Работа в селе идет полным ходом, об этом имеется пухлая папка с донесениями о проделанной работе. Имеется и еще одна, весьма пухлая папка, в которой собраны досье на всех жителей деревни, начиная от самых сопливых ее представителей, заканчивая убеленными сединами старцами. Каждый был удостоен своей странички, предоставленной на рассмотрение новой власти. Те же, кто, по мнению городских комиссаров обосновавшихся в деревне, был явным кандидатом на отправку в один из многочисленных лагерей, или на великие стройки социализма, удостоились не одного, а даже нескольких листов, исписанных убористым почерком. В этих листах, помимо метрических данных, и содержался подробный перечень хозяйства, которым владели кандидаты во враги народа. Так, на всякий случай. Чтобы когда его хозяева отправятся за свои прегрешения в места не столь отдаленные, ничего из нажитого ими добра не пропало, не уплыло в чужие лапы, миновав алчущие и загребущие руки советского государства.
Но Никанорыч не удостоился подобной чести. Данные о нем заняли всего несколько строк на листе, настолько чист и прозрачен он был для новой власти. Он принадлежал к той редкой группе сельчан, что приняли советскую власть с распростертыми объятиями. Он был беден как церковная мышь, жил со старшим братом и сестрой в полусгнившей, покосившейся набок избе, перебиваясь случайными заработками, не утруждая себя постоянной работой, лишь бы не протянуть с голоду ног.

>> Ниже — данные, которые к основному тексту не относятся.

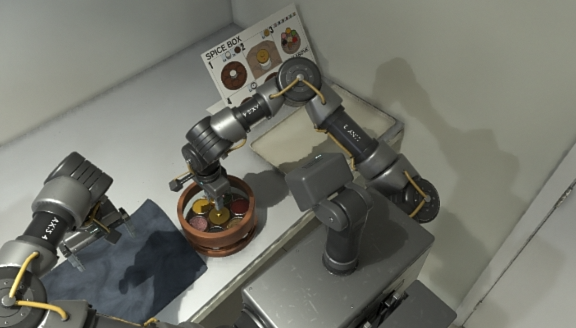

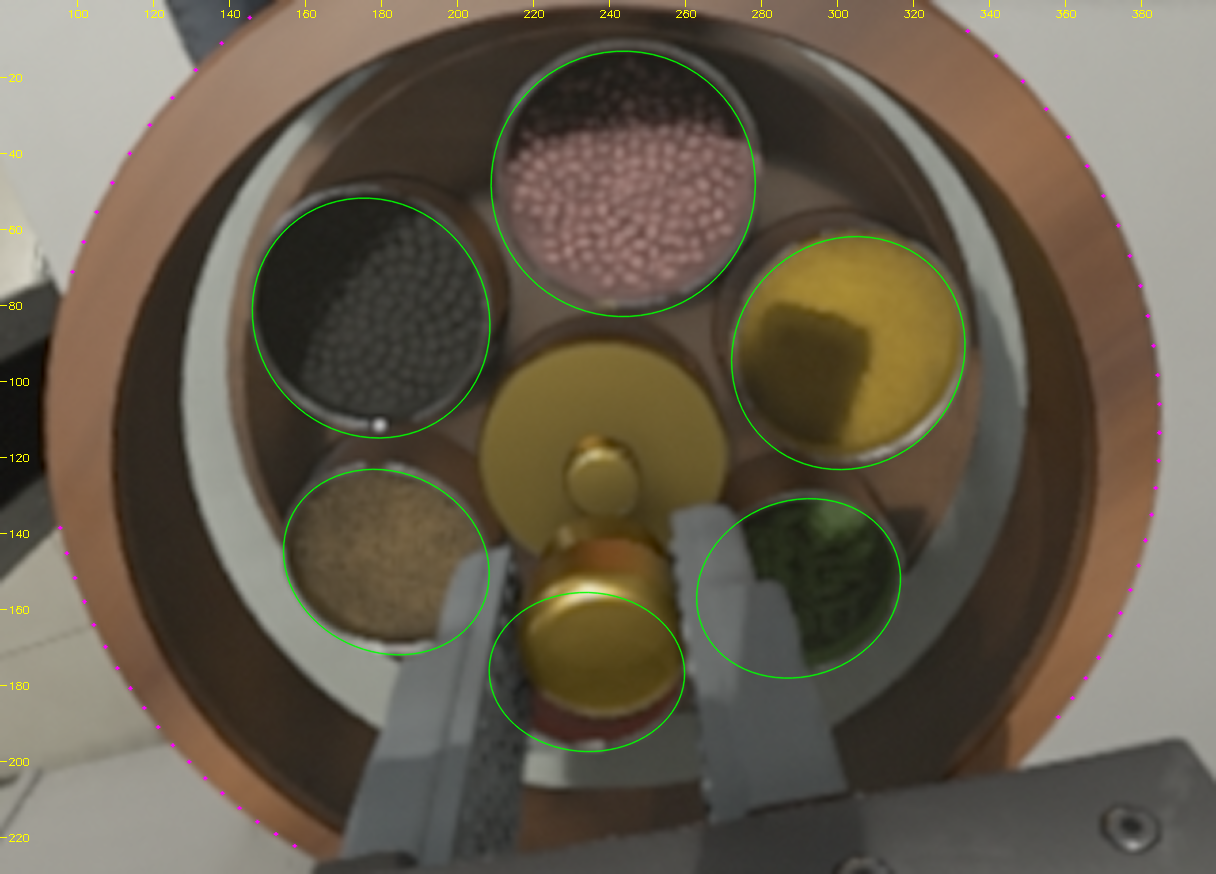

Его сестра Мария, была особой весьма легкого поведения, не обремененной комплексами. Она охотно раздвигала ноги перед каждым желающим, если он приносил выпивку и еду. Этим она и жила, делясь с братьями остатками.
Старший брат Епифан, был конченым алкоголиком, и целыми днями шатался по селу, выполняя по дворам всякую мелкую работу, где неизменной платой служили стакан самогона, да немного хлеба с салом.
Родителей своих, Никанор не знал, вернее не помнил. Отец, много лет назад по пьяному делу проверял расставленные в реке морды, на предмет добычи рыбы, главного блюда и источника финансовых поступлений семьи. Одну за другой доставал из камышей ловушки, вытряхивал на берег карасей, плотву, щучек и прочую плавникастую братию. Затем устанавливал металлические клетки обратно, не забывая время от времени прикладываться к припрятанной в лопухах бутылке ядреного и на редкость вонючего самогона собственного изготовления, секрет которого он унес в могилу.
В тот день, он так и не вернулся домой, как ни пришел, ни на следующий, ни в какой другой. То ли он перебрал самогона и отключившись упал в воду, где благополучно и захлебнулся, то ли причиной утопления стал солнечный удар, неизвестно. Спустя пару дней на берегу Епифан, нашел лишь горку протухшей рыбы, да припрятанную в лопухах бутылку, опорожненную до половины.